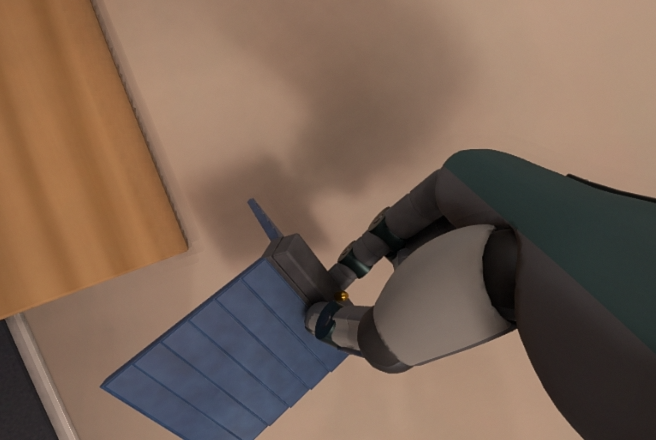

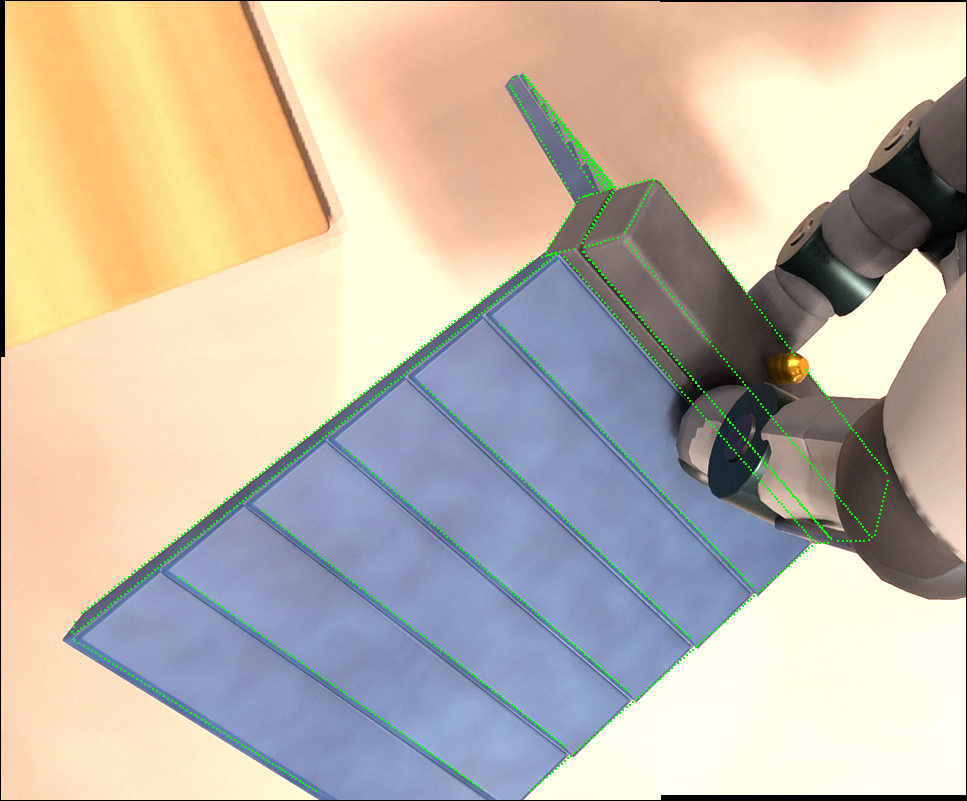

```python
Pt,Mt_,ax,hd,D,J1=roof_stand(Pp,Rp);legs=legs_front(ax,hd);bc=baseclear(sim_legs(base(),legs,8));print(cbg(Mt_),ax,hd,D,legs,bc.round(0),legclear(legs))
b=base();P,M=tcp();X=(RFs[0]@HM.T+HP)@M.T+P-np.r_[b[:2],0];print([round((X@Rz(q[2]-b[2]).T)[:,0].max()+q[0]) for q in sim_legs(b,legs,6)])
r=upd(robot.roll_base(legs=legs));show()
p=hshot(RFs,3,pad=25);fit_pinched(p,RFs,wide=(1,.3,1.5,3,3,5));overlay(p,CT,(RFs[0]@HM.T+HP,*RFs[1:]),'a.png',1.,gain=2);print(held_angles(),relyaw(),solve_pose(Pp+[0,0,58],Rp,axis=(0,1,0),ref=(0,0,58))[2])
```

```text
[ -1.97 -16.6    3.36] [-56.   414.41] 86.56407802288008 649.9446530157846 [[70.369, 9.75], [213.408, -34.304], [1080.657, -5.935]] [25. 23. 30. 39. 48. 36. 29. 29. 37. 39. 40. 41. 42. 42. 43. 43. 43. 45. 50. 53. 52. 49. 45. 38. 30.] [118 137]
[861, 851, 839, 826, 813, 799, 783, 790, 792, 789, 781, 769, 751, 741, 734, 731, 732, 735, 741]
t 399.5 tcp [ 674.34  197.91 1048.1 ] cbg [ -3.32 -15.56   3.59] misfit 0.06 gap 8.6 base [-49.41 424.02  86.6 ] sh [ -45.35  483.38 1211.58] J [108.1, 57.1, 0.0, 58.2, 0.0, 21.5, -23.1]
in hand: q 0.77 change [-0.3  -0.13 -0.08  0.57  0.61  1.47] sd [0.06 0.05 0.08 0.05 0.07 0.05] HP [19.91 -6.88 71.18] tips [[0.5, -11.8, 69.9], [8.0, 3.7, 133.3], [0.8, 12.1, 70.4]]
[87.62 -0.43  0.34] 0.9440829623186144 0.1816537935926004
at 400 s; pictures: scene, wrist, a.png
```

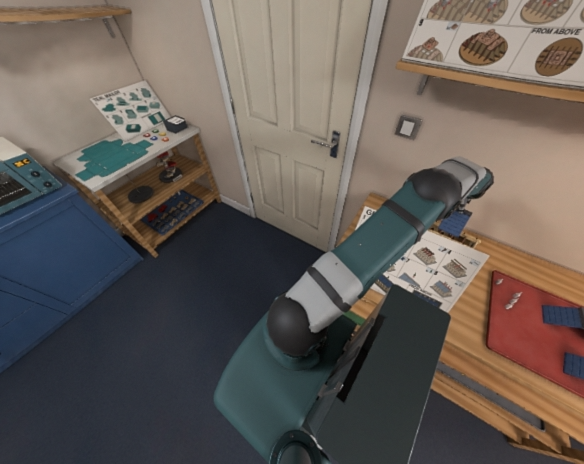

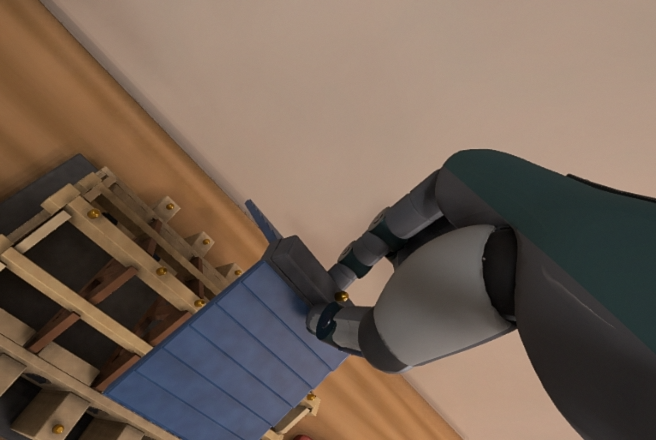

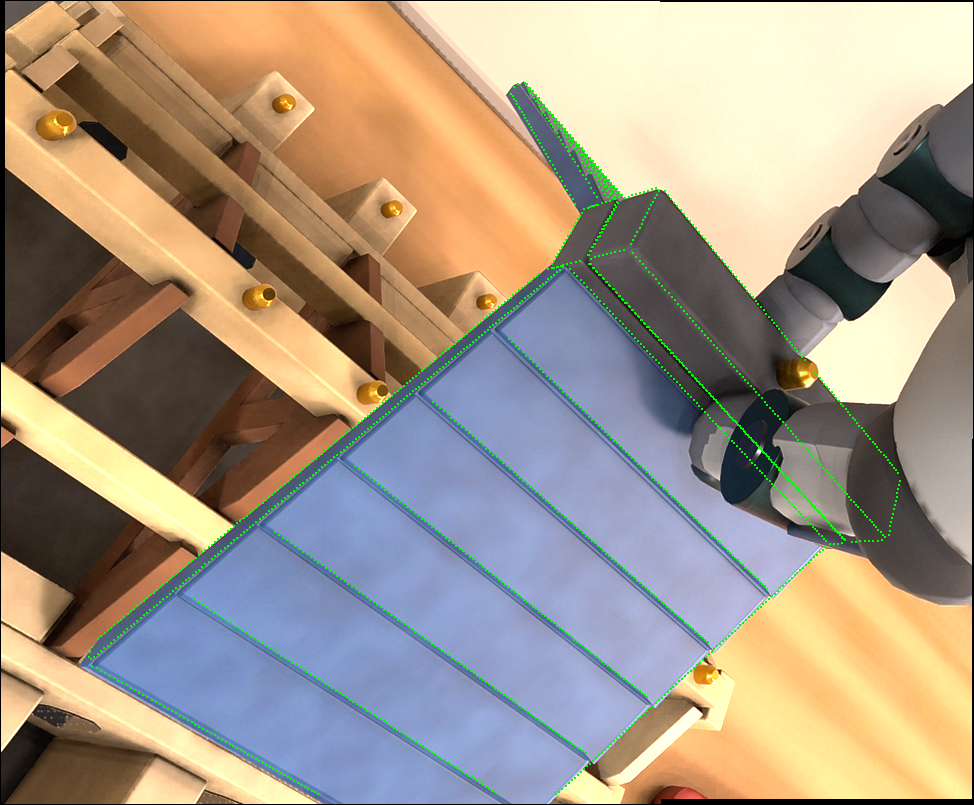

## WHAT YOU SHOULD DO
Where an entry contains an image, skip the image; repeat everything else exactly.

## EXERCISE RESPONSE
```python
Pt,Mt_,ax,hd,D,J1=roof_stand(Pp,Rp);legs=legs_front(ax,hd);bc=baseclear(sim_legs(base(),legs,8));print(cbg(Mt_),ax,hd,D,legs,bc.round(0),legclear(legs))
b=base();P,M=tcp();X=(RFs[0]@HM.T+HP)@M.T+P-np.r_[b[:2],0];print([round((X@Rz(q[2]-b[2]).T)[:,0].max()+q[0]) for q in sim_legs(b,legs,6)])
r=upd(robot.roll_base(legs=legs));show()
p=hshot(RFs,3,pad=25);fit_pinched(p,RFs,wide=(1,.3,1.5,3,3,5));overlay(p,CT,(RFs[0]@HM.T+HP,*RFs[1:]),'a.png',1.,gain=2);print(held_angles(),relyaw(),solve_pose(Pp+[0,0,58],Rp,axis=(0,1,0),ref=(0,0,58))[2])
```

```text
[ -1.97 -16.6    3.36] [-56.   414.41] 86.56407802288008 649.9446530157846 [[70.369, 9.75], [213.408, -34.304], [1080.657, -5.935]] [25. 23. 30. 39. 48. 36. 29. 29. 37. 39. 40. 41. 42. 42. 43. 43. 43. 45. 50. 53. 52. 49. 45. 38. 30.] [118 137]
[861, 851, 839, 826, 813, 799, 783, 790, 792, 789, 781, 769, 751, 741, 734, 731, 732, 735, 741]
t 399.5 tcp [ 674.34  197.91 1048.1 ] cbg [ -3.32 -15.56   3.59] misfit 0.06 gap 8.6 base [-49.41 424.02  86.6 ] sh [ -45.35  483.38 1211.58] J [108.1, 57.1, 0.0, 58.2, 0.0, 21.5, -23.1]
in hand: q 0.77 change [-0.3  -0.13 -0.08  0.57  0.61  1.47] sd [0.06 0.05 0.08 0.05 0.07 0.05] HP [19.91 -6.88 71.18] tips [[0.5, -11.8, 69.9], [8.0, 3.7, 133.3], [0.8, 12.1, 70.4]]
[87.62 -0.43  0.34] 0.9440829623186144 0.1816537935926004
at 400 s; pictures: scene, wrist, a.png
```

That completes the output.